Shabbat Kedoshim
Written by Student Rabbi Richard Jacobi Thursday, 08 May 2008
Yom Hashoah and Parashat Kedoshim
It was pure chance that my father was sponsored by his uncle to leave Germany in 1938, while my dad’s cousin Werner remained in Berlin and died in one of the death camps.
It was lucky chance that the freighter chartered on 14th May 1940 by Mrs Gertrude Weissmuller-Meyer, a non-Jewish banker’s wife in Amsterdam who was on the Board governing the orphanage, survived being strafed by German fighter-bombers. My father dived under one of the life-boats to avoid the bullets. The boat was reported sunk by the Nazi-controlled radio; only three days later did the BBC issue confirmation that the boat had reached Falmouth. Such chances show the fragility of life on the day when we remember the millions who perished during the Shoah.
Now my dad’s story is not the worst that can be told. But it is bad enough. His cousin, his parents, and his grandparents were all victims. Another cousin and her parents survived but refused ever to speak of what they had endured in Westerbork and Belsen.
We Jews know the grotesque consequences of ideologies taken to their extreme and backed by political and military power. This College bears the name of someone who responded to such barbarity with humanity and courage. That is the mantle we are privileged to inherit and have the responsibility of taking forward. Since the war, many Jews have been at the forefront of other struggles to overturn other systems and their ideologies. Part of our privilege as students at Leo Baeck College is knowing that Albert Friedlander marched just behind Martin Luther King and Abraham Joshua Heschel from Selma towards Montgomery in March 1965. We are all fortunate indeed to stand on the shoulders of such giants.
Such predecessors offer us a model of being truly human, and the Kotsker Rebbe is quoted as saying: “Your holiness shall consist of being truly human, not angelic. God has plenty of angels.” [1] So, when we read kedoshim tiheyu (Lev. 19:2) in this week’s parasha, although the instruction is linked with the idea that God is holy, this may not mean that we are being asked to be God-like, but that we should be true to our best selves.

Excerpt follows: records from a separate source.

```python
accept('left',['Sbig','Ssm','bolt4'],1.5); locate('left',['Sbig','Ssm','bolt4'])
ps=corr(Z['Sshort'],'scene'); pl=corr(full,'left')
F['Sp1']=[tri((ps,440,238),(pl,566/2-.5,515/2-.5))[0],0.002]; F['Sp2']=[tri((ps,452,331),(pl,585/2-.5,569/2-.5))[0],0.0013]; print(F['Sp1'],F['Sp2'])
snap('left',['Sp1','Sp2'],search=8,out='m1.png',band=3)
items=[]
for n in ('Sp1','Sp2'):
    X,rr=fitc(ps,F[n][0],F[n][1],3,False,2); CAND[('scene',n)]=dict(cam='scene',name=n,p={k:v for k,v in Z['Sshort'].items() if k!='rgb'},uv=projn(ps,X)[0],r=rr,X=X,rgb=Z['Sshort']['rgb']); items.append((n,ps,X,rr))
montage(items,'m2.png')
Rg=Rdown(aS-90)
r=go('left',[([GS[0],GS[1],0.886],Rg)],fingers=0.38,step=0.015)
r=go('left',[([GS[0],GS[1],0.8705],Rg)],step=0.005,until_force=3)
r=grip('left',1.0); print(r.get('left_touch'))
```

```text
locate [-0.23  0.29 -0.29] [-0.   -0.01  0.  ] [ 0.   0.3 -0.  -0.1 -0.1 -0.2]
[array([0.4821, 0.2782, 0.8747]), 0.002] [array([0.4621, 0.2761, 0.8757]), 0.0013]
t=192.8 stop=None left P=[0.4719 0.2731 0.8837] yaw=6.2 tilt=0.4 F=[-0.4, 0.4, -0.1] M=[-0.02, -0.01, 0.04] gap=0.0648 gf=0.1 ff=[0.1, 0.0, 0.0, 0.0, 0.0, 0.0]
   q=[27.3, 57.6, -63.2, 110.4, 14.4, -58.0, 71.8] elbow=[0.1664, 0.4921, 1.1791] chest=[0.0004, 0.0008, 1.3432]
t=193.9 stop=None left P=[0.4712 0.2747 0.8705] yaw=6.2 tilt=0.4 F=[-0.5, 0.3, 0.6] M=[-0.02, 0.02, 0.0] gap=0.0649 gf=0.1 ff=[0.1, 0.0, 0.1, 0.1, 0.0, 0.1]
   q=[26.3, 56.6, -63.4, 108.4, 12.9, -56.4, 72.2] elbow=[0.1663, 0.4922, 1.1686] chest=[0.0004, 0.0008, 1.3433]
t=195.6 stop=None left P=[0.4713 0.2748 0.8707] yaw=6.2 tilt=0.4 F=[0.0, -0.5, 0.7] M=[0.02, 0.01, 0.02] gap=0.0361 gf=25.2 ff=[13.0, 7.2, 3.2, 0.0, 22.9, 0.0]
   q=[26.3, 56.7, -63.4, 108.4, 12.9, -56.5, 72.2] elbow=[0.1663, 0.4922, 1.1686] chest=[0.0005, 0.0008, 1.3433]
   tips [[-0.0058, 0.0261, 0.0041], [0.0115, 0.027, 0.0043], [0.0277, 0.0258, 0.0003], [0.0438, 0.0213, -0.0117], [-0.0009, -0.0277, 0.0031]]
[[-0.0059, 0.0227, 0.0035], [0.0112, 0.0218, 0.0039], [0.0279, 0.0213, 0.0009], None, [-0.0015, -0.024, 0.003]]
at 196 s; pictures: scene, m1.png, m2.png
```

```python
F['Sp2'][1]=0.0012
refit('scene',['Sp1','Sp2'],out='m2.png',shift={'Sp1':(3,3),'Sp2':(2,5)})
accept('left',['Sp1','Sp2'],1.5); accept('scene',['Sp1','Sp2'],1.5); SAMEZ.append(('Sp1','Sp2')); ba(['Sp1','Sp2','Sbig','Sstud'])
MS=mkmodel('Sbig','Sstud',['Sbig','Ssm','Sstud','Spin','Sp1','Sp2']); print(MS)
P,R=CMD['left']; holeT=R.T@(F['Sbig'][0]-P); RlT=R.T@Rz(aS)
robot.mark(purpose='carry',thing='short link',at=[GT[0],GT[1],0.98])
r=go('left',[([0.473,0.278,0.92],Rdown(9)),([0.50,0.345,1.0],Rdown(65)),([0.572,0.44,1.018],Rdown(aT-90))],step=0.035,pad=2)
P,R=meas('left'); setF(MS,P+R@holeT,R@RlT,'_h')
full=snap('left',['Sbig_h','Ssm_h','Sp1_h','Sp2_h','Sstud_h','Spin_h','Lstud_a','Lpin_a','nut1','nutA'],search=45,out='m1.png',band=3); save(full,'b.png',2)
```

The nineteenth century German Jewish philosopher, Moritz Lazarus, picks up on this idea and takes it further. Commenting on a feature of this verse that is shared with Exodus 22:30, “You shall be people holy to Me…”, Lazarus says:
Whenever the duty or ideal of holiness is spoken of in the Torah, the plural is invariably used, because mortal man can attain to holiness when cooperating with others in the service of a great cause or ideal, as a member of a community, society, or “kingdom”. Of God alone we can say the Holy One. [2]
If Lazarus is right, then our task is a group one. By being part of a community or, indeed, of more than one community, we can attain and sustain the kedoshim of this week’s parasha. An effective group, a team, allows each person to be who they are, at their best. It utilises their strengths and has other people to do what each individual is weak at. It doesn’t focus on the weaknesses and what a person cannot do, because all this does is reduce self-esteem. An effective group, one might even say a holy community, buoys up each of its members, energises them, helps them to feel good about themselves so that they want to help bring about this feeling in others.
Today is also election day. In one of yesterday’s papers, the four main London mayoral candidates could read about the skeletons that newspaper claimed they had in their cupboards. I am not going to repeat any of the stories here, because that newspaper seems to suggest that politicians should be divine, perfect, unblemished individuals. The question for voters is not whether any candidate is squeaky clean and perfect, but whether they are truly human.
The question for me to answer is whether I am being truly human in the manner suggested by this week’s parasha: being respectful to my father and mother, keeping Shabbat, leaving my modern equivalent of the corners of a field for the orphan and widow. Am I fair in judgement? Do I pay promptly? And so on, and so forth.
Rabbi Lionel Blue has cautioned us against worrying about our own clothes and other people’s morals when it should be the other way round. Kedoshim tiheyu requires us to be focussed on our own morals and living up to our true selves. That will also drive us to worry about other people’s clothing and food. Lionel Blue was in the first class to graduate from Leo Baeck College. Eighty years earlier, Moritz Lazarus was the first President of the board of the Lehranstalt für die Wissenschaft des Judentums of Berlin, better known to us as the Hochschule. The chain of tradition connected those generations; it is up to us to take it forward in a new and challenging era.
[1] Cited in Plaut , The Torah: A Modern Commentary (New York: UAHC Press, 1981), 585.[2] Ibid.